さっさと嫌いになってくれ〜アイドルオーディションで嫌われたい男装美少女、なぜか姫ポジ獲得?!〜



「He hates me. If you want someone to ask him, try Eisuke or somebody. He’d be way better than me.(俺、嫌われてるんです。頼むなら栄輔とか、もっと適任の人に頼んでください。俺より絶対そっちの方がいい)」  


それだけ言って、これで話は終わりだとでも言うようにジュースへ口をつけようとする私。

けれど。


「No. I’m telling you, Sho likes you.(いいや断言する。翔はお前のことを好いている)」

「ゲホッ!」


またもやとんでもないことを言い出したローガンに、思わず盛大にむせ返ってしまった。


……だから、どこをどう見たらそうなるんですかって!


たまに気まぐれで優しくされることはあるとはいえ、基本怒られてばっかりだし、なんなら早く落ちてくれとまで願われているのに。

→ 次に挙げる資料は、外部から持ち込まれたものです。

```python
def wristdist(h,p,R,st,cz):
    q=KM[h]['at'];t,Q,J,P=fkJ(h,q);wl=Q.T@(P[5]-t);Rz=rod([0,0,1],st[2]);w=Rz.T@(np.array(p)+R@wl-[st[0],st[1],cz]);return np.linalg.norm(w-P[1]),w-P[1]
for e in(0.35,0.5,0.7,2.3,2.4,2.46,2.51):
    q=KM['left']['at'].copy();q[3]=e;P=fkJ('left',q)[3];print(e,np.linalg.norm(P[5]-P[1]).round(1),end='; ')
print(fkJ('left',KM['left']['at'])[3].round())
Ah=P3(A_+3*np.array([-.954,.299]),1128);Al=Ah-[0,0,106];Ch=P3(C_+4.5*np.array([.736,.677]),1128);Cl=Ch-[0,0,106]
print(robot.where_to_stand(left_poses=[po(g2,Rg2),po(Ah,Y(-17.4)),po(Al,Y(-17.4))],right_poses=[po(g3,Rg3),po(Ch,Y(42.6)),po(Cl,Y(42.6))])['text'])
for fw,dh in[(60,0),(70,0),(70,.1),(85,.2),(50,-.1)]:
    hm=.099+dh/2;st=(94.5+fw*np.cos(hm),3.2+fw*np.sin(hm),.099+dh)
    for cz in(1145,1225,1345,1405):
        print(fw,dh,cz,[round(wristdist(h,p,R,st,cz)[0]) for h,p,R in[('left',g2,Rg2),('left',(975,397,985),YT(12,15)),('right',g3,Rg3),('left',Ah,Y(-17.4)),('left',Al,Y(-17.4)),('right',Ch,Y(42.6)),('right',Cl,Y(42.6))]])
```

私はなんとか誤解を解こうと、使える英語を全部使って反論する。


「I don't know what gave you that idea, but there’s absolutely no way he──(何を勘違いしてるのか知りませんけど、絶対にそんなことは──)」

「I can tell by the way he looks at you. I’ve known him for years. I know.(目を見れば分かる。長年の付き合いの俺が言うんだから間違いない)」

「That’s way too subjective!(根拠が感覚的すぎます!!)」


──と。

そんなこんなで、それから数分間、私はローガンと聞ける聞けないの押し問答を繰り広げる羽目になった。